Maybe the ghastly quality of dismembered pieces of the dead continuing to move and twitch—feeding off the nothingness—has lost its shock value. Now, in a way
, it’s more prophetic than terrifying. Like a burning bush. It’s where everyone is headed. And Lilly finds it agonizing to watch but also mesmerizing … right up until the point she hears the footsteps and bird sounds approaching outside in the corridor.
A nurse swishes into the room with the casual briskness of a stock clerk searching for a part. A middle-aged woman with iron-gray hair done up in a haphazard bun, and a face as weathered and lined as parchment, she wears a white uniform that’s shiny and pilled with age, and she carries a caterwauling baby in her arms. The infant looks to be only a few months old, its cherubic little face soiled and chapped, its body swaddled in an old blanket.
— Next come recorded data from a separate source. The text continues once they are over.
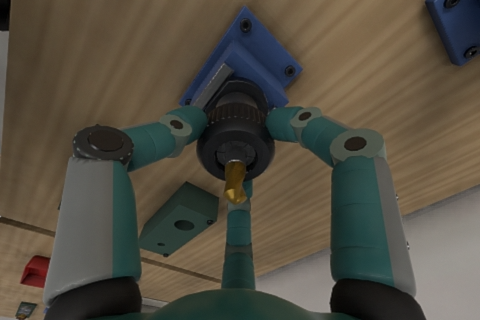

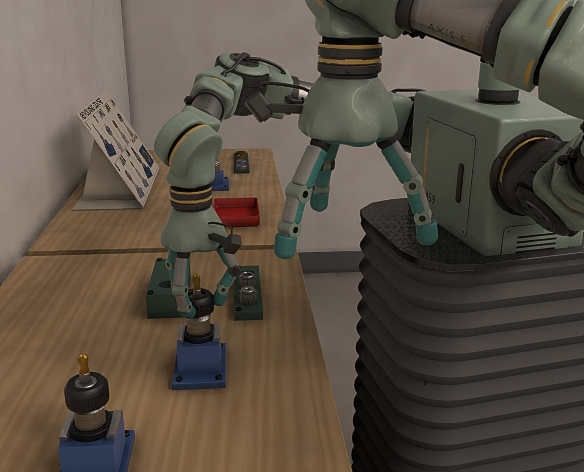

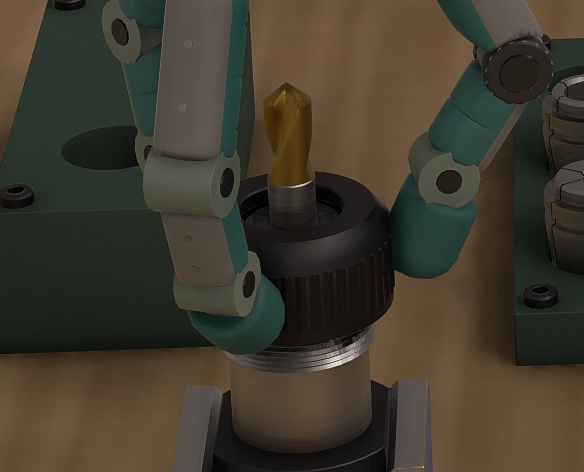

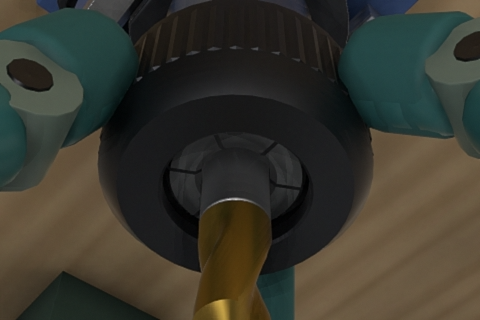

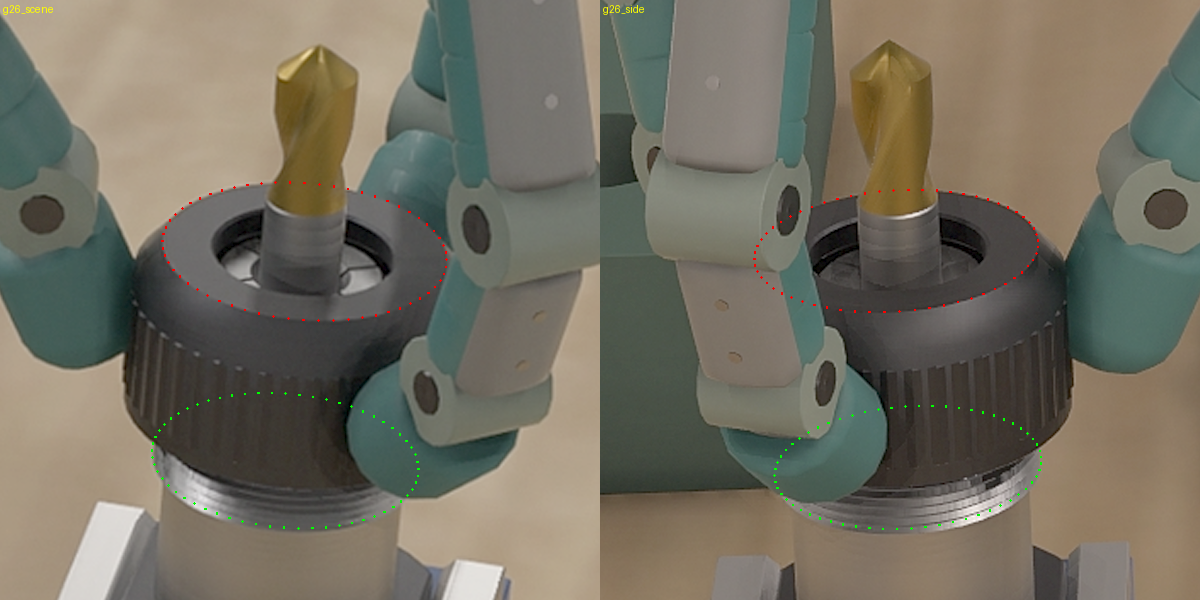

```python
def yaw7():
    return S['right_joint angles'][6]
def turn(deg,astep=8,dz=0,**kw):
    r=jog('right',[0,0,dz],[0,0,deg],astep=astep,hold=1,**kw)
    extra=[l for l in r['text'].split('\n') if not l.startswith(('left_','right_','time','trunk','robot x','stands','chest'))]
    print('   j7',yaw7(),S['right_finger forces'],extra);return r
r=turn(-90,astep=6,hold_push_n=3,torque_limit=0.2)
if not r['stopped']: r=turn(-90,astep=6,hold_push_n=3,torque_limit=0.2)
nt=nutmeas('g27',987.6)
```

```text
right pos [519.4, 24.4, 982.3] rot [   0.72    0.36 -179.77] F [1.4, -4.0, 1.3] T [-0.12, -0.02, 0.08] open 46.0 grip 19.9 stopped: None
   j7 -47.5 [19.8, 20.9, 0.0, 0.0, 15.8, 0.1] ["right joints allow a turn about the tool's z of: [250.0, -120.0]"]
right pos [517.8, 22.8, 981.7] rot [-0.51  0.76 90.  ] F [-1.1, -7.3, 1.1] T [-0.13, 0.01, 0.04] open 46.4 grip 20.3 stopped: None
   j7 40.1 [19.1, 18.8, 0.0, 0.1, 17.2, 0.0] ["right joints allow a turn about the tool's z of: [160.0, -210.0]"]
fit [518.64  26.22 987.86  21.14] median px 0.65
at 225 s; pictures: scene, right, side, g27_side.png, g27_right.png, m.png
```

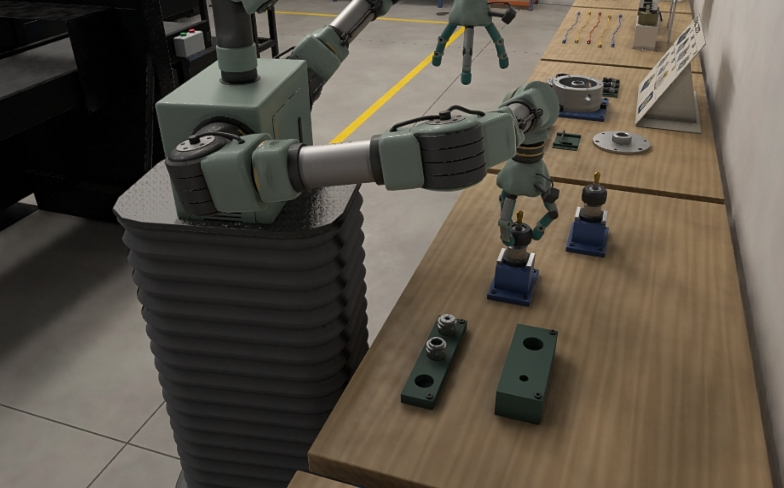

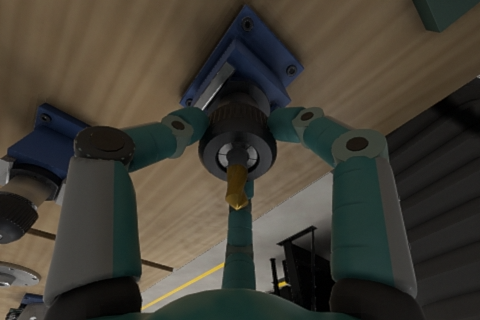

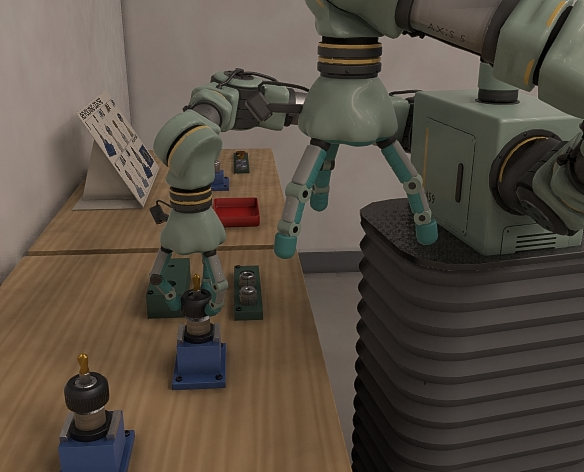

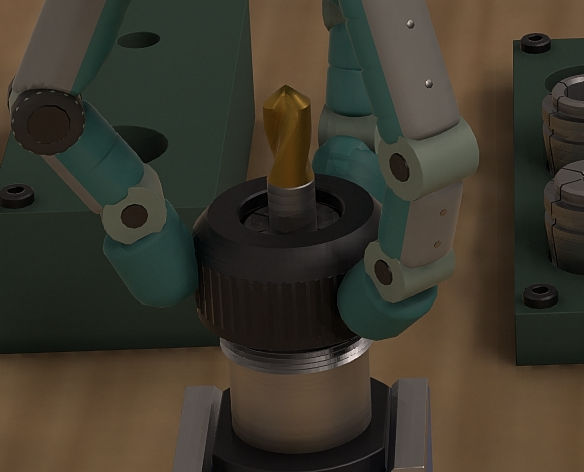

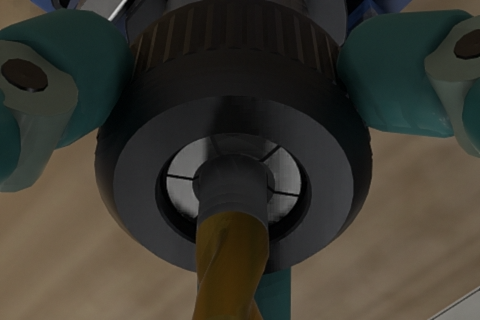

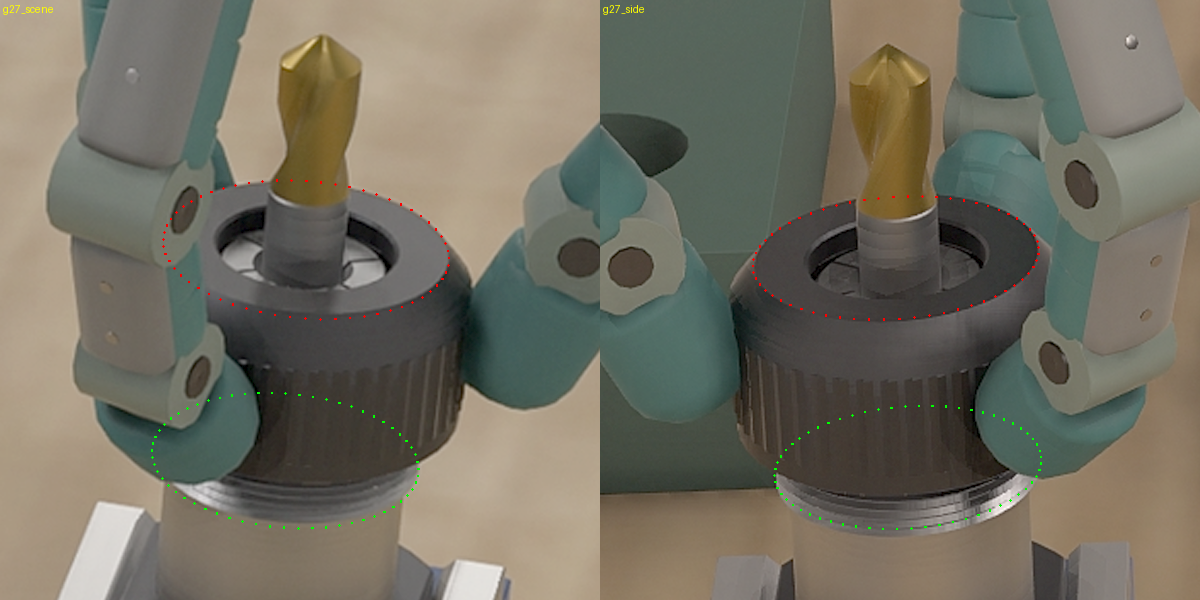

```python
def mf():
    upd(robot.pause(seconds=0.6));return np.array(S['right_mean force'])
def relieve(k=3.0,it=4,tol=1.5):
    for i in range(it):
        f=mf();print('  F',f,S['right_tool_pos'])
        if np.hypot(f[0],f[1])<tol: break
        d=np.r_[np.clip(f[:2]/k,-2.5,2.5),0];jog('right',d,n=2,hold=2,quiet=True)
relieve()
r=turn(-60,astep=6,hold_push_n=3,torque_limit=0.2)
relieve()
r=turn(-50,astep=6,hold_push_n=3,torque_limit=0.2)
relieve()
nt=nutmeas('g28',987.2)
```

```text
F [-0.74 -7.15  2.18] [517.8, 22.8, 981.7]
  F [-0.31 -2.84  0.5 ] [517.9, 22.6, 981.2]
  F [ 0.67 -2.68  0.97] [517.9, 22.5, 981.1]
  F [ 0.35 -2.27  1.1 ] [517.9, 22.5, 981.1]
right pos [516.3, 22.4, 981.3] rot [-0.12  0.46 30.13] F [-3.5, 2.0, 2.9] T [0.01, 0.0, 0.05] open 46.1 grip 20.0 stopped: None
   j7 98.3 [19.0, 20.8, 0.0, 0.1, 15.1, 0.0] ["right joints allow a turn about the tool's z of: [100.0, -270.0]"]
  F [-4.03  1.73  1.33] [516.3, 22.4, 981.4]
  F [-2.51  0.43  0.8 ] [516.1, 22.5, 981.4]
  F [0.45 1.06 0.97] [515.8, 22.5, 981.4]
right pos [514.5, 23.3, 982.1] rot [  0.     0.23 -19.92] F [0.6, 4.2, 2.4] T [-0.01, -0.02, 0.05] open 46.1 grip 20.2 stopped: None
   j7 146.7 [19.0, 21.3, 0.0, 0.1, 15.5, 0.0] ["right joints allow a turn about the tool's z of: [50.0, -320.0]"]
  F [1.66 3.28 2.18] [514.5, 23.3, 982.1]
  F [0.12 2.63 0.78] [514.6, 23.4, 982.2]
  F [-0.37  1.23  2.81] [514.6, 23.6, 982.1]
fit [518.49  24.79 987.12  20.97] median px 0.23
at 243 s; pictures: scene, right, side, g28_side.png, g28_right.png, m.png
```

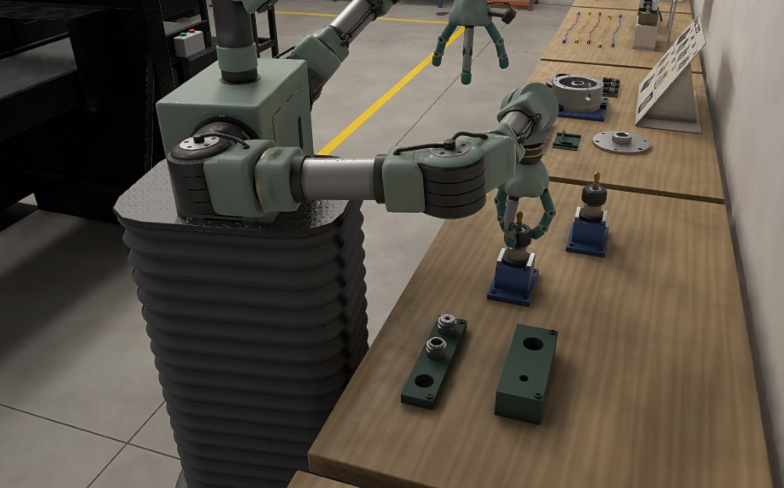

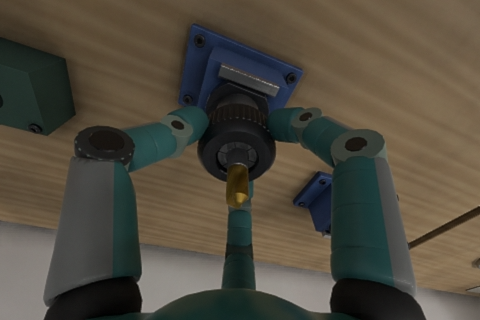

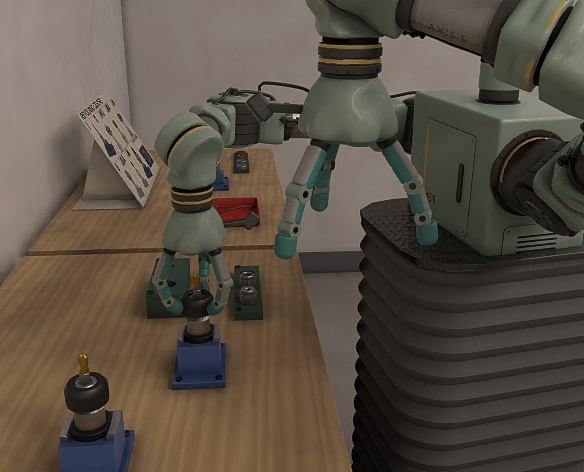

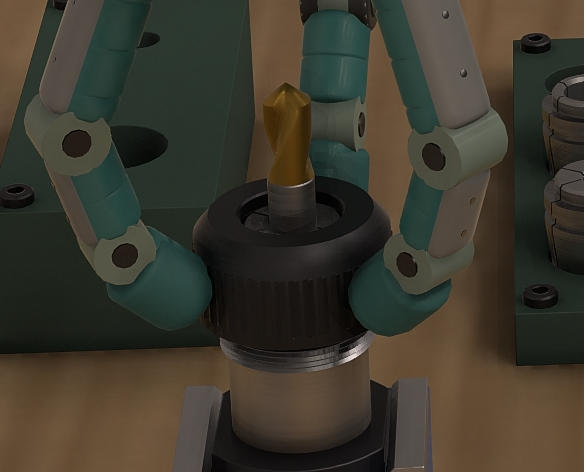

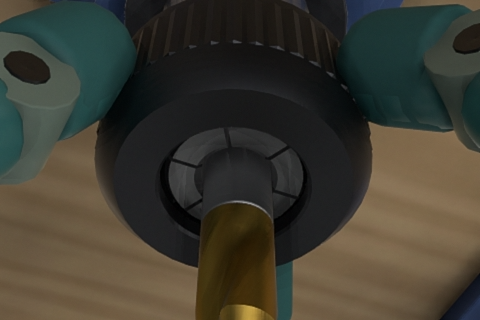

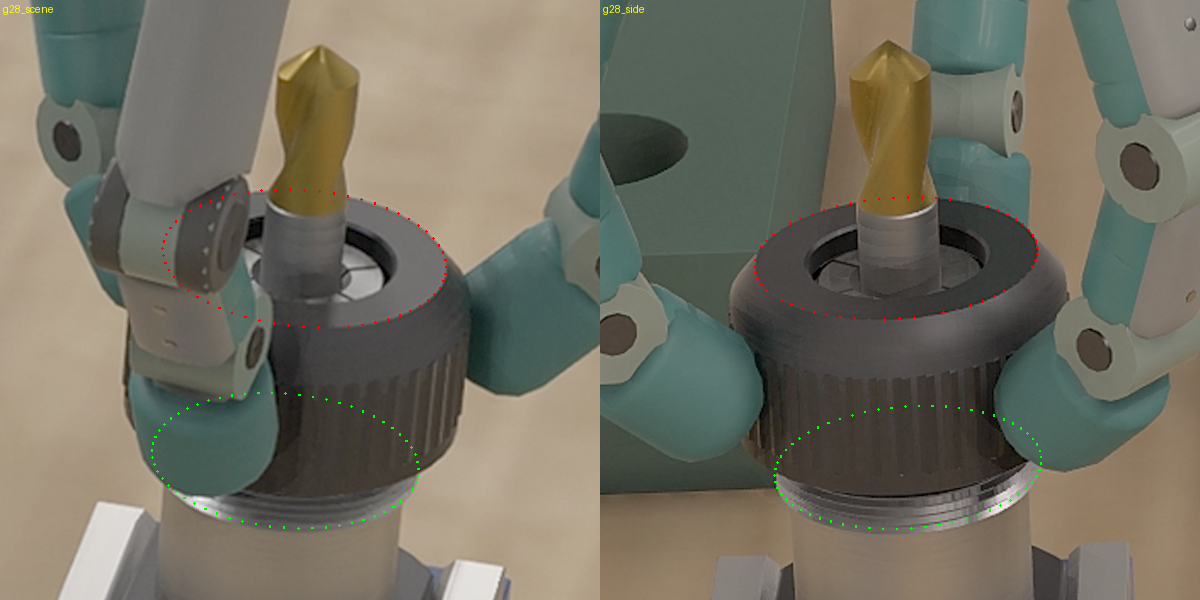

Crossing the room, the nurse absently bounces the baby on her hip in a futile effort to get it to quiet down. The baby runs out of air for a moment, then shrieks some more as the nurse casually walks up to a stainless-steel refrigerator. She elbows it open, reaches in, and pulls out a laboratory jar filled with unidentified pink fluid.
Then, just as abruptly as she entered, she turns and whisks back across the room and swishes out into the corridor, the baby squalling and ululating as they depart.
Lilly gives Tommy a nod. He nods back at her. Then Lilly rises to her feet and crosses the room with her HK in both hands, her gaze locked onto the corridor, her boots making very little noise on the parquet floor. Tommy stays close on her heels. Lilly reaches the door and hears the sobbing cries of the baby receding down the hall. Lilly takes a deep breath and peers around the jamb.
The nurse has reached the end of the corridor, and now she carries the infant through a glass door and up another narrow staircase. Lilly indicates to Tommy that he should follow her and do it quietly.
They slip out the door and start down the hallway, Lilly holding the machine pistol’s muzzle out in front of her as steady as a ship’s prow. Tommy does the same, both his hands keeping a sweaty grip on the Glock. They move silently, hastily, keeping close to the wall.